Is $n(n+1)$ ever a factorial? Brocard's problem asks if $(n-1)(n+1)$ is ever a factorial. My question is similar: is $n(n+1)$ ever a factorial?
This can be seen as the special case $k=2$ of the question: for $2\le k\le n-2,$ when is $n!/(n-k)!$ a factorial? I know of only one case, $10!/7!=6!$ (see A109095).
I have verified the absence of solutions for $n<10^{85}$ so their absence seems certain. Can this be proved? (Has it been?) I would also be interested in information on the general problem.
Edit: Having recently regained some interest in this problem, I verified it up to $m\le10^9$ or $n<10^{4282852761}$ using modular arithmetic to 37 large primes. (Each value of $m$ required 37 modular multiplications and an average of 2 Legendre symbols.)
 A: This is an interesting problem.  I don't have a solution just some observations.

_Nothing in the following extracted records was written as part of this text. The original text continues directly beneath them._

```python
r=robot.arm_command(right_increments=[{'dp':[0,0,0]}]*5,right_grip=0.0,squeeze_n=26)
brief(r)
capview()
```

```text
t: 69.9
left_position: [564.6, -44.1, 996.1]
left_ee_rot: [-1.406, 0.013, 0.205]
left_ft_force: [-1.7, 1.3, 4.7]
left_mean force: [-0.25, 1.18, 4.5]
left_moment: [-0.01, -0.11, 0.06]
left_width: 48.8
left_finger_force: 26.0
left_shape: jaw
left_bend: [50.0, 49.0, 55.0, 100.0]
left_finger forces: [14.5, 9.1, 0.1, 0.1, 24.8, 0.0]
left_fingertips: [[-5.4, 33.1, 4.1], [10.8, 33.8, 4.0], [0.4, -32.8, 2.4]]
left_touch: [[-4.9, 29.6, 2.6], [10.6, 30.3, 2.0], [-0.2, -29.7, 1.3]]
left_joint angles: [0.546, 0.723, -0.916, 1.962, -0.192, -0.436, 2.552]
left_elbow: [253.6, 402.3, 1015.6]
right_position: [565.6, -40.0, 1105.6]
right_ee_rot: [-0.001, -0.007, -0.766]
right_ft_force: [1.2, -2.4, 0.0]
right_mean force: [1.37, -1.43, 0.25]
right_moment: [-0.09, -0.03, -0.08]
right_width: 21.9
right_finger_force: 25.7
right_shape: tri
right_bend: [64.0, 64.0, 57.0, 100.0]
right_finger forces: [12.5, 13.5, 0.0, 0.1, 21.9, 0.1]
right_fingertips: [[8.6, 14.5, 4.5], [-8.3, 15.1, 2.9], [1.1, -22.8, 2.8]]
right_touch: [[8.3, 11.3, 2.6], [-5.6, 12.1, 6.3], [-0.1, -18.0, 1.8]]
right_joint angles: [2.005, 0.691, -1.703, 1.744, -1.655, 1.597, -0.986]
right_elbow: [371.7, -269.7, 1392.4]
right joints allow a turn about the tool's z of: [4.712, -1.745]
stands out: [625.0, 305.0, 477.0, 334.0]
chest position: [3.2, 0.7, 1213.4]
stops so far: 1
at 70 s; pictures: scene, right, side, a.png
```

$n$ and $n+1$ are relatively prime via Euclid's algorithm:
$$\gcd(n+1,n) = \gcd(n,1) = \gcd(1,0) = 1$$
The two sequential numbers, therefore, share no common factors.  Only one of the numbers is even (for obvious reasons), so it must contain $2$ to some power $x$.  However, it does not contain all powers of $2$.  The powers it may contain follow a sequence:  $1,3,4,7,8,10,11,15,16,18,19,22,23,25,26,31,32,34,35,38....$
For example, $4 \times (\text{only odd factors})$ will never produce a factorial.  However, $4 \times (3 \times 5 \times 7) = (4 \times 5) \times (3 \times 7) = (20)(21).$
I don't know if it's headed in the correct direction, but if you could use this fact to cover the entire set of integers you could prove that $n\times(n+1)$ never is a factorial except for the trivial case already mentioned.
A: Solving a quadratic for $ n $ and choosing a positive root, we get:
$ 2n=\sqrt {1+4k!}-1 $
So all we need to show is that the only cases in which $ 1+4k! $ is a perfect square are when $ k=2 $ and $ k=3 $.
P.S.: Sorry for my non-number-theory notation style.